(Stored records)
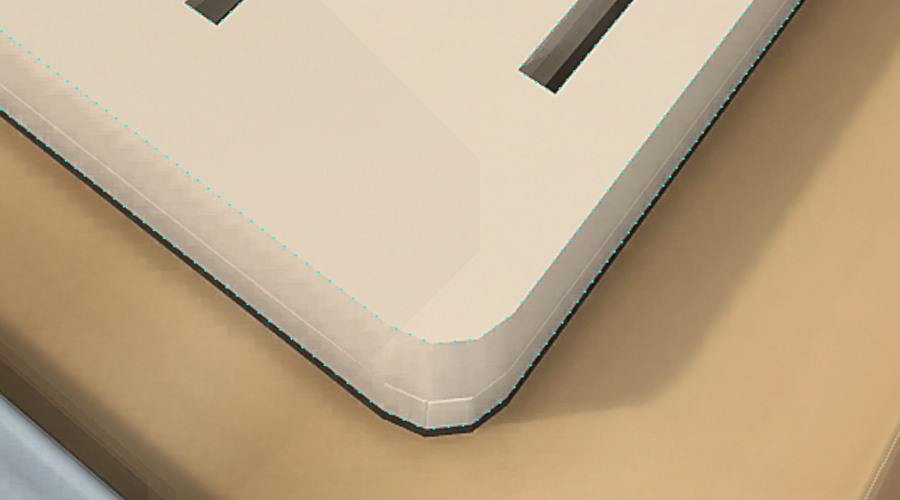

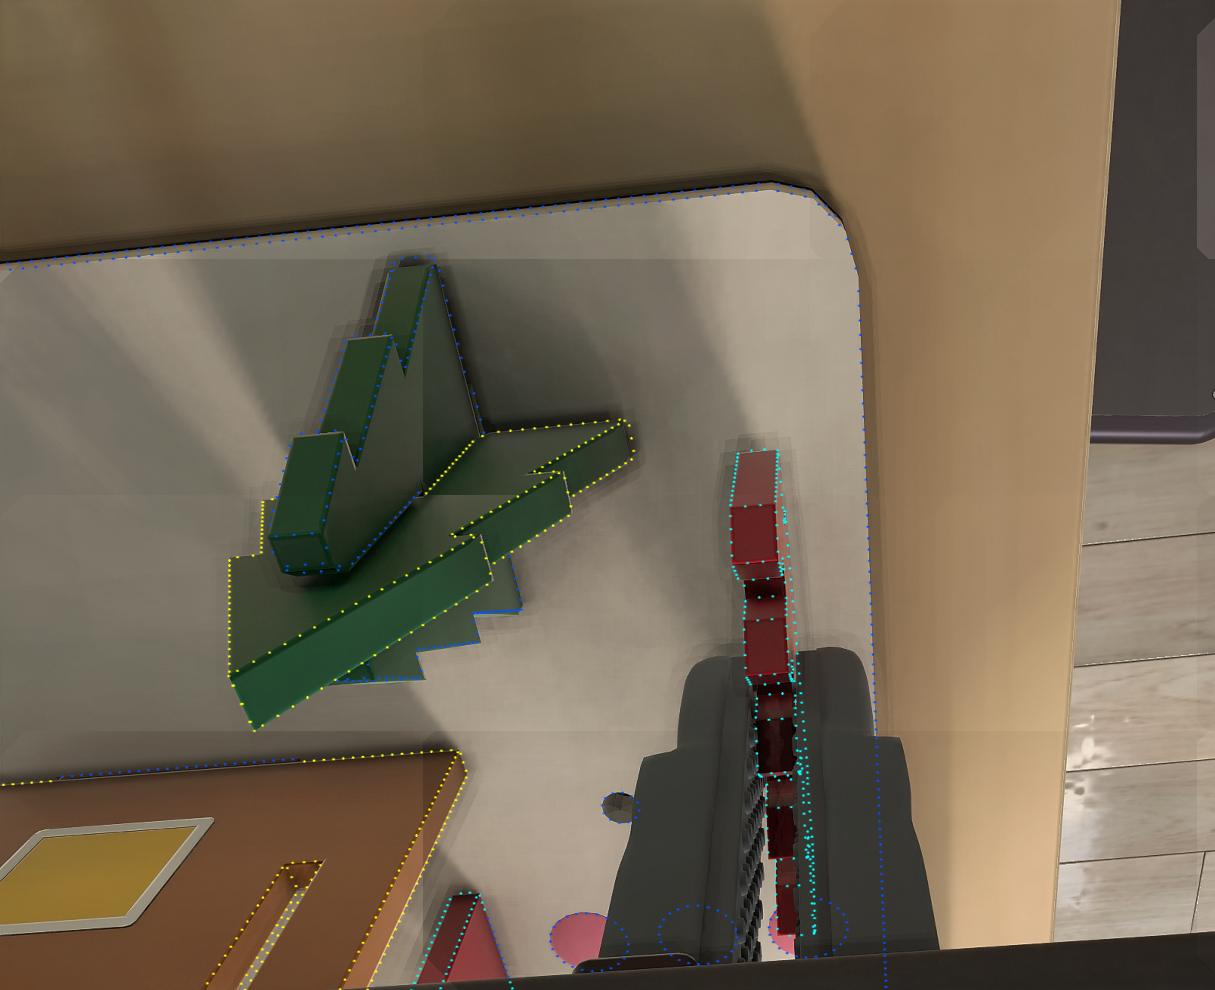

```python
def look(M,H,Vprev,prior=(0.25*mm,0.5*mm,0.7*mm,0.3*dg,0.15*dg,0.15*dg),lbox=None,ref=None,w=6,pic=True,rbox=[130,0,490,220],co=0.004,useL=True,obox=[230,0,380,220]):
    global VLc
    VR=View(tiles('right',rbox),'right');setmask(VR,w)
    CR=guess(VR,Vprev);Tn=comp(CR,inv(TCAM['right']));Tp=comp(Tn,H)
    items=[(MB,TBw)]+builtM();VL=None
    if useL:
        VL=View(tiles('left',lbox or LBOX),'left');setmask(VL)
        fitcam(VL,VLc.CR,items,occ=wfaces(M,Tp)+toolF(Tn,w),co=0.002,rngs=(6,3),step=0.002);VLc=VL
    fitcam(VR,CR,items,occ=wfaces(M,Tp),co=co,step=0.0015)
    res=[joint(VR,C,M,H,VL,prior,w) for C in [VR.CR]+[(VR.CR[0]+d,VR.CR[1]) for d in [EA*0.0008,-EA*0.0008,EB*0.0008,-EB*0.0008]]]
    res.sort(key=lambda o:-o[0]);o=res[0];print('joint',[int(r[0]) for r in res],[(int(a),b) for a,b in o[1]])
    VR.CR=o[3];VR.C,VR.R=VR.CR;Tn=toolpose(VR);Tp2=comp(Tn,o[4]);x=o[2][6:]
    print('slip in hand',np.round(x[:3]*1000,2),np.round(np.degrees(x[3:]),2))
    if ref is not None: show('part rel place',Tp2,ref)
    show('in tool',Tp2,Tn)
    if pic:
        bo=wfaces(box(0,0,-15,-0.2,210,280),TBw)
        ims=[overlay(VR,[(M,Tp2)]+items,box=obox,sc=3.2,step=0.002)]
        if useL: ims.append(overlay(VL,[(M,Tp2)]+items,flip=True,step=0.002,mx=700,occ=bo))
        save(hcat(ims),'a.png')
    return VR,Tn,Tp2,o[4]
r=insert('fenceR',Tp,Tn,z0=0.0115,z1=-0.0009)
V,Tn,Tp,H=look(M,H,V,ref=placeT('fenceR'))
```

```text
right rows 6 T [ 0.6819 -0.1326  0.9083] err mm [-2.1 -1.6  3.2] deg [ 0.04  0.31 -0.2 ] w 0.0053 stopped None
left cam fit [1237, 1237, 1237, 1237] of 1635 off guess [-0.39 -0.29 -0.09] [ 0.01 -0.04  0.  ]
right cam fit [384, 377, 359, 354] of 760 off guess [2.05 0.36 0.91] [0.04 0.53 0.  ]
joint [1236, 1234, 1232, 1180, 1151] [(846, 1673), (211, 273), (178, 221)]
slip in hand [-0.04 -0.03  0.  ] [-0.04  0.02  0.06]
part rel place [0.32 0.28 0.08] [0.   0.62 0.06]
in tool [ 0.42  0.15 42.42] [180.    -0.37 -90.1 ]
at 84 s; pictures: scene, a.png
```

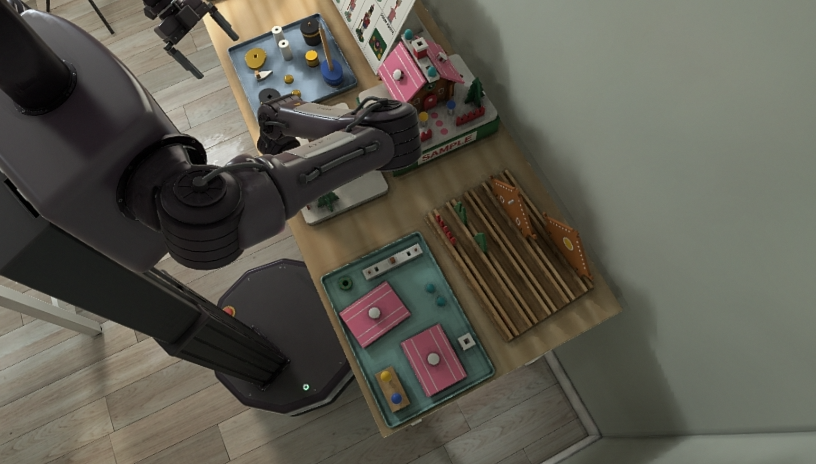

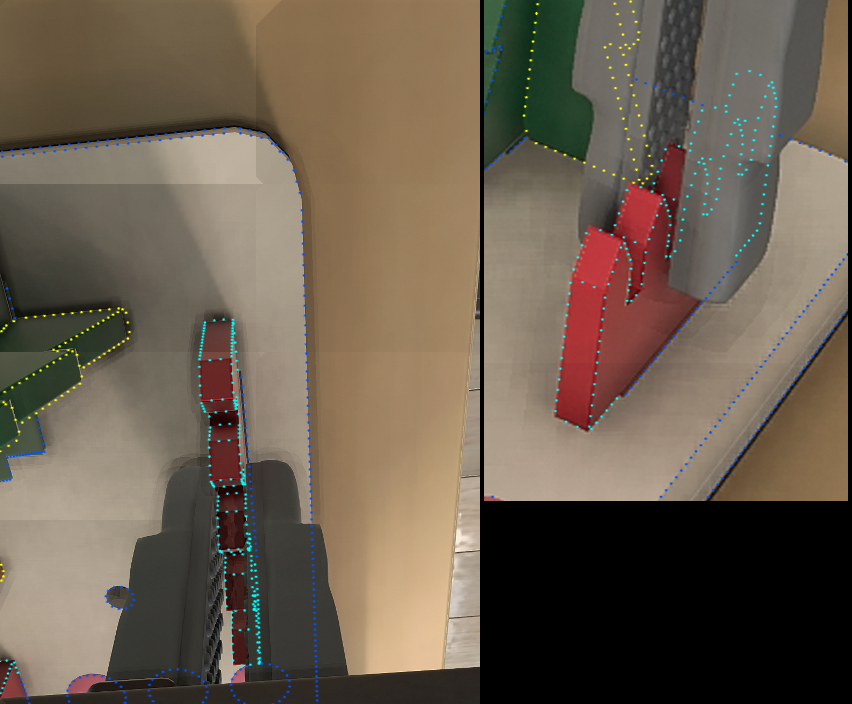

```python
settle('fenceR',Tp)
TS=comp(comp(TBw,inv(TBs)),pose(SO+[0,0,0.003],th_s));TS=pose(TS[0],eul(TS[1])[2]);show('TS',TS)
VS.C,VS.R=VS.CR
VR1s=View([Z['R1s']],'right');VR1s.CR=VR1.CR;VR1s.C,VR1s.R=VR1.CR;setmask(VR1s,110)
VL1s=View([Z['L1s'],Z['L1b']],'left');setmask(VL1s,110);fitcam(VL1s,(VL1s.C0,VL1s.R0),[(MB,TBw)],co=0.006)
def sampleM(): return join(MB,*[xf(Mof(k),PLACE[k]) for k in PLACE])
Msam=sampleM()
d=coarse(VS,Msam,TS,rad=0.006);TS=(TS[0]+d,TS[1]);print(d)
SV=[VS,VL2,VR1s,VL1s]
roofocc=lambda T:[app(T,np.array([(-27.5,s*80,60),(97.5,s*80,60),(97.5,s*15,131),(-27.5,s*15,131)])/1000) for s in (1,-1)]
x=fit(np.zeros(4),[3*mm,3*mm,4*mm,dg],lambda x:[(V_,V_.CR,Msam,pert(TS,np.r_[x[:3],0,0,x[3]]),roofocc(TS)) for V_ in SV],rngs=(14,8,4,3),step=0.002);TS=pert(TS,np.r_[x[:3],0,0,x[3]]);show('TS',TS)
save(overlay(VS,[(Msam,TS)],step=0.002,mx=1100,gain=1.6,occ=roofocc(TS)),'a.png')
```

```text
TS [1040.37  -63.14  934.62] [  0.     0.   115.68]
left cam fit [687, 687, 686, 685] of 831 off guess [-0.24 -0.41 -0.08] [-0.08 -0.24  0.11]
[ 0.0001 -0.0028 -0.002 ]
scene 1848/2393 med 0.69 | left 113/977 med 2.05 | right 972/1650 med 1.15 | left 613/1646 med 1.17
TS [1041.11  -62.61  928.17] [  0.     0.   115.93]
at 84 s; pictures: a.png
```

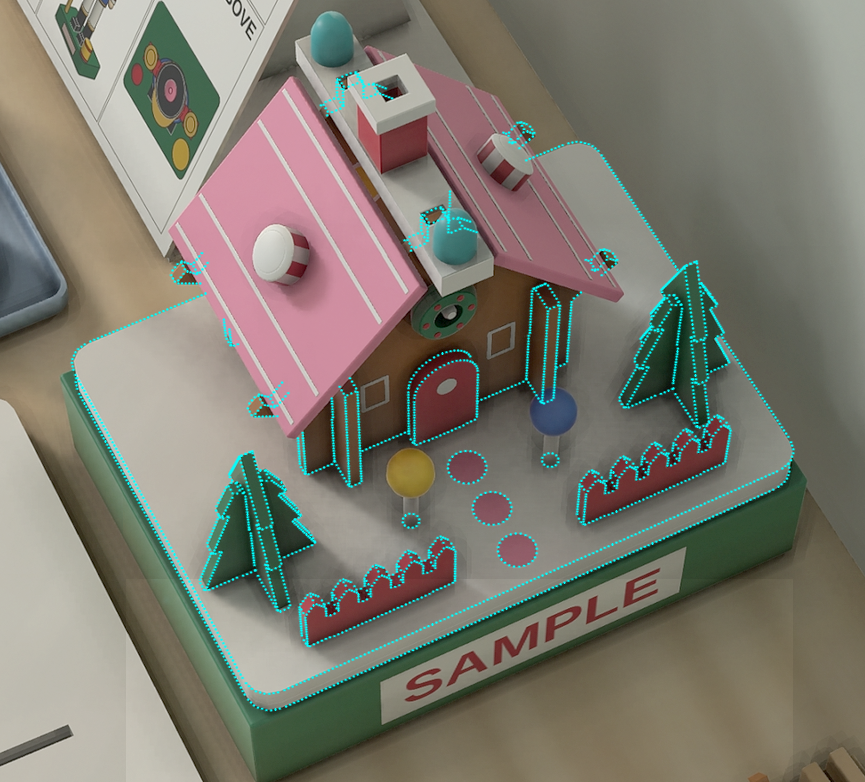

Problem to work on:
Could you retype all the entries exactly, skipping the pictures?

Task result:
```python
def look(M,H,Vprev,prior=(0.25*mm,0.5*mm,0.7*mm,0.3*dg,0.15*dg,0.15*dg),lbox=None,ref=None,w=6,pic=True,rbox=[130,0,490,220],co=0.004,useL=True,obox=[230,0,380,220]):
    global VLc
    VR=View(tiles('right',rbox),'right');setmask(VR,w)
    CR=guess(VR,Vprev);Tn=comp(CR,inv(TCAM['right']));Tp=comp(Tn,H)
    items=[(MB,TBw)]+builtM();VL=None
    if useL:
        VL=View(tiles('left',lbox or LBOX),'left');setmask(VL)
        fitcam(VL,VLc.CR,items,occ=wfaces(M,Tp)+toolF(Tn,w),co=0.002,rngs=(6,3),step=0.002);VLc=VL
    fitcam(VR,CR,items,occ=wfaces(M,Tp),co=co,step=0.0015)
    res=[joint(VR,C,M,H,VL,prior,w) for C in [VR.CR]+[(VR.CR[0]+d,VR.CR[1]) for d in [EA*0.0008,-EA*0.0008,EB*0.0008,-EB*0.0008]]]
    res.sort(key=lambda o:-o[0]);o=res[0];print('joint',[int(r[0]) for r in res],[(int(a),b) for a,b in o[1]])
    VR.CR=o[3];VR.C,VR.R=VR.CR;Tn=toolpose(VR);Tp2=comp(Tn,o[4]);x=o[2][6:]
    print('slip in hand',np.round(x[:3]*1000,2),np.round(np.degrees(x[3:]),2))
    if ref is not None: show('part rel place',Tp2,ref)
    show('in tool',Tp2,Tn)
    if pic:
        bo=wfaces(box(0,0,-15,-0.2,210,280),TBw)
        ims=[overlay(VR,[(M,Tp2)]+items,box=obox,sc=3.2,step=0.002)]
        if useL: ims.append(overlay(VL,[(M,Tp2)]+items,flip=True,step=0.002,mx=700,occ=bo))
        save(hcat(ims),'a.png')
    return VR,Tn,Tp2,o[4]
r=insert('fenceR',Tp,Tn,z0=0.0115,z1=-0.0009)
V,Tn,Tp,H=look(M,H,V,ref=placeT('fenceR'))
```

```text
right rows 6 T [ 0.6819 -0.1326  0.9083] err mm [-2.1 -1.6  3.2] deg [ 0.04  0.31 -0.2 ] w 0.0053 stopped None
left cam fit [1237, 1237, 1237, 1237] of 1635 off guess [-0.39 -0.29 -0.09] [ 0.01 -0.04  0.  ]
right cam fit [384, 377, 359, 354] of 760 off guess [2.05 0.36 0.91] [0.04 0.53 0.  ]
joint [1236, 1234, 1232, 1180, 1151] [(846, 1673), (211, 273), (178, 221)]
slip in hand [-0.04 -0.03  0.  ] [-0.04  0.02  0.06]
part rel place [0.32 0.28 0.08] [0.   0.62 0.06]
in tool [ 0.42  0.15 42.42] [180.    -0.37 -90.1 ]
at 84 s; pictures: scene, a.png
```



```python
settle('fenceR',Tp)
TS=comp(comp(TBw,inv(TBs)),pose(SO+[0,0,0.003],th_s));TS=pose(TS[0],eul(TS[1])[2]);show('TS',TS)
VS.C,VS.R=VS.CR
VR1s=View([Z['R1s']],'right');VR1s.CR=VR1.CR;VR1s.C,VR1s.R=VR1.CR;setmask(VR1s,110)
VL1s=View([Z['L1s'],Z['L1b']],'left');setmask(VL1s,110);fitcam(VL1s,(VL1s.C0,VL1s.R0),[(MB,TBw)],co=0.006)
def sampleM(): return join(MB,*[xf(Mof(k),PLACE[k]) for k in PLACE])
Msam=sampleM()
d=coarse(VS,Msam,TS,rad=0.006);TS=(TS[0]+d,TS[1]);print(d)
SV=[VS,VL2,VR1s,VL1s]
roofocc=lambda T:[app(T,np.array([(-27.5,s*80,60),(97.5,s*80,60),(97.5,s*15,131),(-27.5,s*15,131)])/1000) for s in (1,-1)]
x=fit(np.zeros(4),[3*mm,3*mm,4*mm,dg],lambda x:[(V_,V_.CR,Msam,pert(TS,np.r_[x[:3],0,0,x[3]]),roofocc(TS)) for V_ in SV],rngs=(14,8,4,3),step=0.002);TS=pert(TS,np.r_[x[:3],0,0,x[3]]);show('TS',TS)
save(overlay(VS,[(Msam,TS)],step=0.002,mx=1100,gain=1.6,occ=roofocc(TS)),'a.png')
```

```text
TS [1040.37  -63.14  934.62] [  0.     0.   115.68]
left cam fit [687, 687, 686, 685] of 831 off guess [-0.24 -0.41 -0.08] [-0.08 -0.24  0.11]
[ 0.0001 -0.0028 -0.002 ]
scene 1848/2393 med 0.69 | left 113/977 med 2.05 | right 972/1650 med 1.15 | left 613/1646 med 1.17
TS [1041.11  -62.61  928.17] [  0.     0.   115.93]
at 84 s; pictures: a.png
```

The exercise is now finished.